Of the 31 tech hubs, 11 also received strategy development grants, according to the EDA’s list of award recipients; the Richmond-based pharmaceutical group was not among them. Another 18 consortia were awarded grants but not tech hub designations — the New River Valley/Danville group fell into this category, although it had applied for both a grant and a tech hub designation.
An EDA spokesperson said strategy development grant requests generally were for $400,000 to $500,000.
Groups that only received strategy development grants are not eligible for the program’s second phase but can use the grant money to “further mature their plans” and could eventually become tech hub designees eligible for possible future rounds of Tech Hubs program funding, according to the EDA.
In its 2024 budget request to Congress, the Biden administration sought another $4 billion in Tech Hub funding over the next several years, but Congress has yet to approve a full-year budget. Last year’s CHIPS and Science Act authorized the program at $10 billion; the EDA has so far received $500 million.

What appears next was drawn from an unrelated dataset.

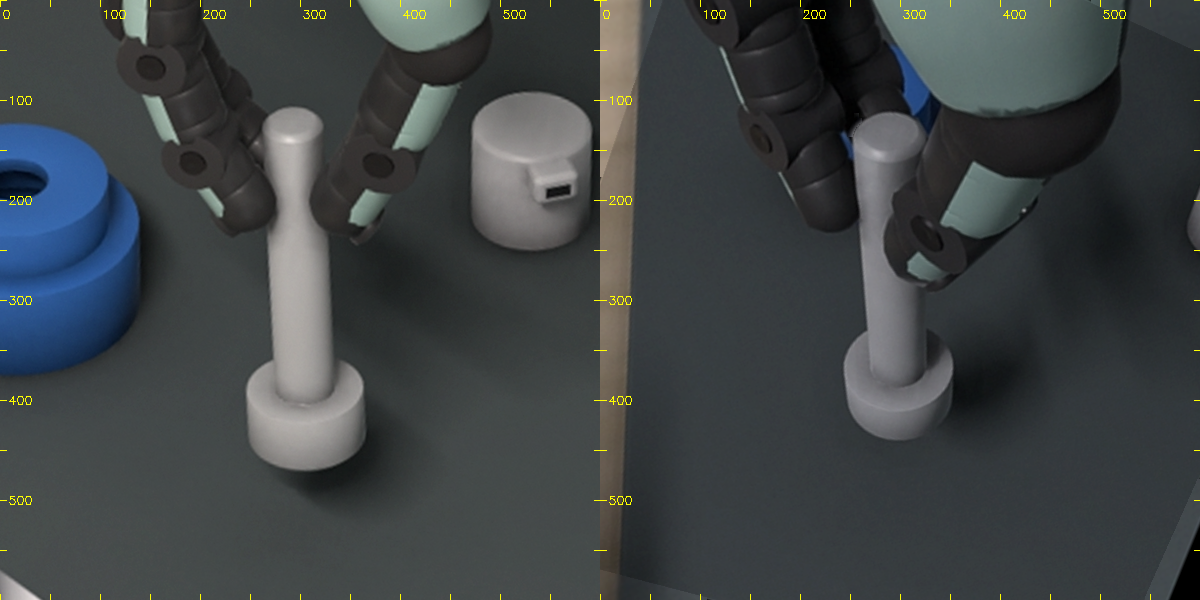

In a statement, Gov. Glenn Youngkin said the pharmaceutical manufacturing tech hub designation “supports our plan to bolster this critical technology ecosystem and will build on the success of the Petersburg community to become a global leader in the pharmaceutical field.”
“Becoming an internationally competitive high-tech hub for pharmaceuticals will provide lasting and resilient economic development to the residents of Petersburg and the Commonwealth of Virginia,” Youngkin said.

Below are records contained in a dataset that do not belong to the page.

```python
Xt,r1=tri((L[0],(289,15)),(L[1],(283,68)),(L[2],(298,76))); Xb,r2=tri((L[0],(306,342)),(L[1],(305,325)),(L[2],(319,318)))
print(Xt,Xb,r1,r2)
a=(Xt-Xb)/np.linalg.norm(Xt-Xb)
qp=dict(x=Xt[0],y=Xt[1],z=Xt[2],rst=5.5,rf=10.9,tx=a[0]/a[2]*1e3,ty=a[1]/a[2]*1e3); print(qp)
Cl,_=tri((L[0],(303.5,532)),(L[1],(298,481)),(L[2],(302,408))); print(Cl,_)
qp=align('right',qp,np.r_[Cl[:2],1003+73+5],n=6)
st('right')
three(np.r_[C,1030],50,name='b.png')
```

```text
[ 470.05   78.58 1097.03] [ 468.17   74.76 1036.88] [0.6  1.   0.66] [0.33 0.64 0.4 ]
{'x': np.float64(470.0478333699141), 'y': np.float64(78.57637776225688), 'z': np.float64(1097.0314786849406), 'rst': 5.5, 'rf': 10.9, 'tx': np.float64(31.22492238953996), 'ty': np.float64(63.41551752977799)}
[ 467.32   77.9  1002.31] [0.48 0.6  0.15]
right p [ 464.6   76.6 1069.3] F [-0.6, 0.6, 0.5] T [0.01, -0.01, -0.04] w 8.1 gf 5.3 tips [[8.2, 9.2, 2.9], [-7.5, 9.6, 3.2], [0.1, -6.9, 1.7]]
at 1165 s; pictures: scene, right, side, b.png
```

Virginia Economic Development Partnership President and CEO Jason El Koubi said in a statement to Cardinal News that the tech hub designation for pharmaceuticals is “incredible reinforcement of the Richmond-Petersburg region’s potential to be a global innovation center for pharmaceutical manufacturing.”
El Koubi congratulated the New River Valley/Danville group for the collaborative effort that earned it the strategy development grant.
“These recognitions confirm that Virginia has the capacity to supercharge this industry in the U.S. and be a player on the global stage with the help of the Tech Hubs program,” El Koubi said.
Virginia-based applications that did not make the cut Monday include two proposals aimed at growing the nuclear industry in Lynchburg and Southwest Virginia, a Hampton-Roads based consortium focused on autonomous systems and a Richmond-based group centered on artificial intelligence.
A Bluefield, West Virginia-based partnership that includes part of Southwest Virginia and seeks to further develop an industry around carbon-composite materials manufacturing also did not make the EDA’s list.